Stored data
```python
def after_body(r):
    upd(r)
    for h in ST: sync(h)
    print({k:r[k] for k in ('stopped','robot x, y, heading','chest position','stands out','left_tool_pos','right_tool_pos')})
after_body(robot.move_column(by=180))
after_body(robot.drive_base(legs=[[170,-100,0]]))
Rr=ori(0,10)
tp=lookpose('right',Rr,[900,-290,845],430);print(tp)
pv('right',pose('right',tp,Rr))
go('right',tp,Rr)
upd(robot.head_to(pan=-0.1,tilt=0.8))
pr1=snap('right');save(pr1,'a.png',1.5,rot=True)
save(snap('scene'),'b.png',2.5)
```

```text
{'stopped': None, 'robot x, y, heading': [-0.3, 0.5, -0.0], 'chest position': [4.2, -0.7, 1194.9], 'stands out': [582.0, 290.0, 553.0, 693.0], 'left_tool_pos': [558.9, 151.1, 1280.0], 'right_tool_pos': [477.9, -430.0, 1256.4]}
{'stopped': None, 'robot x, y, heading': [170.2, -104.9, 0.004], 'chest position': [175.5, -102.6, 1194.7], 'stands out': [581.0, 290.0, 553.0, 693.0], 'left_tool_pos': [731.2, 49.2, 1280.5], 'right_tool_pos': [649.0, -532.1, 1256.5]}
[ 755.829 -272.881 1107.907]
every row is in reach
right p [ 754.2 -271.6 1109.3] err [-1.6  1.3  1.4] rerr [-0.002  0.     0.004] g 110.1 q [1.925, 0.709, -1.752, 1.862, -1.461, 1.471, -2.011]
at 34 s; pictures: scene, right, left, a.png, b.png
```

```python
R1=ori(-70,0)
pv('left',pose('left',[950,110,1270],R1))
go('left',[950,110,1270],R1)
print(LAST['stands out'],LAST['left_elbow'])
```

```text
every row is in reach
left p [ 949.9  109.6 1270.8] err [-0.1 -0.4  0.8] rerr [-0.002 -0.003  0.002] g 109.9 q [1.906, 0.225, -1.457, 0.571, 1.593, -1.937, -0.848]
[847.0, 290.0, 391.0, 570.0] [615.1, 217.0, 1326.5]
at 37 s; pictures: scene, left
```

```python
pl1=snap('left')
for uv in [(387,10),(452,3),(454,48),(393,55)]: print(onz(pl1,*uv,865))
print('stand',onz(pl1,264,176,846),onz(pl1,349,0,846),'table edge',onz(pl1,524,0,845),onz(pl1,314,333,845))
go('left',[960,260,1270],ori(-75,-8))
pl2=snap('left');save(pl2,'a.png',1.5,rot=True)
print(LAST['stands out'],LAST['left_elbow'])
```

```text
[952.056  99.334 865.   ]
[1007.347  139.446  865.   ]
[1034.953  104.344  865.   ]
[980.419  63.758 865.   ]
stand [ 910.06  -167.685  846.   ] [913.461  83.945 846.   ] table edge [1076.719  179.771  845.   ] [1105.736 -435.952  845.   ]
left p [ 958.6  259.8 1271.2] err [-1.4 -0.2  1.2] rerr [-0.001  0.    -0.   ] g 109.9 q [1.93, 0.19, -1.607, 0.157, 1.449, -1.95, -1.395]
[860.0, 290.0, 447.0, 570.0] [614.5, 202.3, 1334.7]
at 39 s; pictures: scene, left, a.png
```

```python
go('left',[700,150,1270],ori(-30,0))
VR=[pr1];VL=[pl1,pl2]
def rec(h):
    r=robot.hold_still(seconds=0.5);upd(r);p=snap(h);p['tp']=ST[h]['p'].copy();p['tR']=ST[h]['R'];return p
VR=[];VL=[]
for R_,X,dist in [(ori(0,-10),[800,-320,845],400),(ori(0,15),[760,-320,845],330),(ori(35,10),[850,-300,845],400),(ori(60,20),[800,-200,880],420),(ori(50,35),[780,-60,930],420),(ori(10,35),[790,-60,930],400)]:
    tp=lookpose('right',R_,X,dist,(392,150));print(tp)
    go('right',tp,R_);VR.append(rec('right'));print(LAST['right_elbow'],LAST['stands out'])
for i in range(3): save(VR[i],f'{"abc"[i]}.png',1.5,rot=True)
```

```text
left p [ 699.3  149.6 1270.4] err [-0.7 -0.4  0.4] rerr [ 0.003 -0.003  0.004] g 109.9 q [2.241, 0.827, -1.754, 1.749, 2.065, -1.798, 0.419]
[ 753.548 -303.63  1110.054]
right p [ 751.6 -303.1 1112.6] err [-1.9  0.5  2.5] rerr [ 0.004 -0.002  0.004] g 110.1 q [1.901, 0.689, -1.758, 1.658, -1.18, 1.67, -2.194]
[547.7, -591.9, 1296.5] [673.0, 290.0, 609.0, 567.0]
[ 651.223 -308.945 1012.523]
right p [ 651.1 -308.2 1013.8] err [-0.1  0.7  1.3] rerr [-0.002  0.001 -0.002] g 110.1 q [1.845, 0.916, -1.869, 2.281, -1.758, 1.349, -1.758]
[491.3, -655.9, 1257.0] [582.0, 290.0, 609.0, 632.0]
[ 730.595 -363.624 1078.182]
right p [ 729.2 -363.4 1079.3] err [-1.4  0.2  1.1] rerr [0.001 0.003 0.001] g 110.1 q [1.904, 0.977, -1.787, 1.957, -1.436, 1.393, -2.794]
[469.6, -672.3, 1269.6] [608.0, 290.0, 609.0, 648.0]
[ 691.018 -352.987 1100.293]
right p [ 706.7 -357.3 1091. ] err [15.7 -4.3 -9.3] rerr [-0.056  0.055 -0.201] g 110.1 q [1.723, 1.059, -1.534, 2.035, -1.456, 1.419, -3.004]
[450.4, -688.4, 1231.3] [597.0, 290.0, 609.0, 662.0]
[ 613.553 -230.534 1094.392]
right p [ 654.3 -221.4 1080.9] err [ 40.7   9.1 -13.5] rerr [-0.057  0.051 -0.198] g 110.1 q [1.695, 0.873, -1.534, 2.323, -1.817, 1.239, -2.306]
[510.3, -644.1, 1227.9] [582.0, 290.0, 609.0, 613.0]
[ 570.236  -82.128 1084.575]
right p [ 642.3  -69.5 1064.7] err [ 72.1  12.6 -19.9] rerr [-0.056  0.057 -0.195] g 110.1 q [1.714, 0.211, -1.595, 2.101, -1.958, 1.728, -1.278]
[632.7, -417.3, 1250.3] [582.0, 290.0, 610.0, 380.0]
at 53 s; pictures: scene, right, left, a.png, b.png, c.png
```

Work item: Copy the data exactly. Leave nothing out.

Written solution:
```python
def after_body(r):
    upd(r)
    for h in ST: sync(h)
    print({k:r[k] for k in ('stopped','robot x, y, heading','chest position','stands out','left_tool_pos','right_tool_pos')})
after_body(robot.move_column(by=180))
after_body(robot.drive_base(legs=[[170,-100,0]]))
Rr=ori(0,10)
tp=lookpose('right',Rr,[900,-290,845],430);print(tp)
pv('right',pose('right',tp,Rr))
go('right',tp,Rr)
upd(robot.head_to(pan=-0.1,tilt=0.8))
pr1=snap('right');save(pr1,'a.png',1.5,rot=True)
save(snap('scene'),'b.png',2.5)
```

```text
{'stopped': None, 'robot x, y, heading': [-0.3, 0.5, -0.0], 'chest position': [4.2, -0.7, 1194.9], 'stands out': [582.0, 290.0, 553.0, 693.0], 'left_tool_pos': [558.9, 151.1, 1280.0], 'right_tool_pos': [477.9, -430.0, 1256.4]}
{'stopped': None, 'robot x, y, heading': [170.2, -104.9, 0.004], 'chest position': [175.5, -102.6, 1194.7], 'stands out': [581.0, 290.0, 553.0, 693.0], 'left_tool_pos': [731.2, 49.2, 1280.5], 'right_tool_pos': [649.0, -532.1, 1256.5]}
[ 755.829 -272.881 1107.907]
every row is in reach
right p [ 754.2 -271.6 1109.3] err [-1.6  1.3  1.4] rerr [-0.002  0.     0.004] g 110.1 q [1.925, 0.709, -1.752, 1.862, -1.461, 1.471, -2.011]
at 34 s; pictures: scene, right, left, a.png, b.png
```

```python
R1=ori(-70,0)
pv('left',pose('left',[950,110,1270],R1))
go('left',[950,110,1270],R1)
print(LAST['stands out'],LAST['left_elbow'])
```

```text
every row is in reach
left p [ 949.9  109.6 1270.8] err [-0.1 -0.4  0.8] rerr [-0.002 -0.003  0.002] g 109.9 q [1.906, 0.225, -1.457, 0.571, 1.593, -1.937, -0.848]
[847.0, 290.0, 391.0, 570.0] [615.1, 217.0, 1326.5]
at 37 s; pictures: scene, left
```

```python
pl1=snap('left')
for uv in [(387,10),(452,3),(454,48),(393,55)]: print(onz(pl1,*uv,865))
print('stand',onz(pl1,264,176,846),onz(pl1,349,0,846),'table edge',onz(pl1,524,0,845),onz(pl1,314,333,845))
go('left',[960,260,1270],ori(-75,-8))
pl2=snap('left');save(pl2,'a.png',1.5,rot=True)
print(LAST['stands out'],LAST['left_elbow'])
```

```text
[952.056  99.334 865.   ]
[1007.347  139.446  865.   ]
[1034.953  104.344  865.   ]
[980.419  63.758 865.   ]
stand [ 910.06  -167.685  846.   ] [913.461  83.945 846.   ] table edge [1076.719  179.771  845.   ] [1105.736 -435.952  845.   ]
left p [ 958.6  259.8 1271.2] err [-1.4 -0.2  1.2] rerr [-0.001  0.    -0.   ] g 109.9 q [1.93, 0.19, -1.607, 0.157, 1.449, -1.95, -1.395]
[860.0, 290.0, 447.0, 570.0] [614.5, 202.3, 1334.7]
at 39 s; pictures: scene, left, a.png
```

```python
go('left',[700,150,1270],ori(-30,0))
VR=[pr1];VL=[pl1,pl2]
def rec(h):
    r=robot.hold_still(seconds=0.5);upd(r);p=snap(h);p['tp']=ST[h]['p'].copy();p['tR']=ST[h]['R'];return p
VR=[];VL=[]
for R_,X,dist in [(ori(0,-10),[800,-320,845],400),(ori(0,15),[760,-320,845],330),(ori(35,10),[850,-300,845],400),(ori(60,20),[800,-200,880],420),(ori(50,35),[780,-60,930],420),(ori(10,35),[790,-60,930],400)]:
    tp=lookpose('right',R_,X,dist,(392,150));print(tp)
    go('right',tp,R_);VR.append(rec('right'));print(LAST['right_elbow'],LAST['stands out'])
for i in range(3): save(VR[i],f'{"abc"[i]}.png',1.5,rot=True)
```

```text
left p [ 699.3  149.6 1270.4] err [-0.7 -0.4  0.4] rerr [ 0.003 -0.003  0.004] g 109.9 q [2.241, 0.827, -1.754, 1.749, 2.065, -1.798, 0.419]
[ 753.548 -303.63  1110.054]
right p [ 751.6 -303.1 1112.6] err [-1.9  0.5  2.5] rerr [ 0.004 -0.002  0.004] g 110.1 q [1.901, 0.689, -1.758, 1.658, -1.18, 1.67, -2.194]
[547.7, -591.9, 1296.5] [673.0, 290.0, 609.0, 567.0]
[ 651.223 -308.945 1012.523]
right p [ 651.1 -308.2 1013.8] err [-0.1  0.7  1.3] rerr [-0.002  0.001 -0.002] g 110.1 q [1.845, 0.916, -1.869, 2.281, -1.758, 1.349, -1.758]
[491.3, -655.9, 1257.0] [582.0, 290.0, 609.0, 632.0]
[ 730.595 -363.624 1078.182]
right p [ 729.2 -363.4 1079.3] err [-1.4  0.2  1.1] rerr [0.001 0.003 0.001] g 110.1 q [1.904, 0.977, -1.787, 1.957, -1.436, 1.393, -2.794]
[469.6, -672.3, 1269.6] [608.0, 290.0, 609.0, 648.0]
[ 691.018 -352.987 1100.293]
right p [ 706.7 -357.3 1091. ] err [15.7 -4.3 -9.3] rerr [-0.056  0.055 -0.201] g 110.1 q [1.723, 1.059, -1.534, 2.035, -1.456, 1.419, -3.004]
[450.4, -688.4, 1231.3] [597.0, 290.0, 609.0, 662.0]
[ 613.553 -230.534 1094.392]
right p [ 654.3 -221.4 1080.9] err [ 40.7   9.1 -13.5] rerr [-0.057  0.051 -0.198] g 110.1 q [1.695, 0.873, -1.534, 2.323, -1.817, 1.239, -2.306]
[510.3, -644.1, 1227.9] [582.0, 290.0, 609.0, 613.0]
[ 570.236  -82.128 1084.575]
right p [ 642.3  -69.5 1064.7] err [ 72.1  12.6 -19.9] rerr [-0.056  0.057 -0.195] g 110.1 q [1.714, 0.211, -1.595, 2.101, -1.958, 1.728, -1.278]
[632.7, -417.3, 1250.3] [582.0, 290.0, 610.0, 380.0]
at 53 s; pictures: scene, right, left, a.png, b.png, c.png
```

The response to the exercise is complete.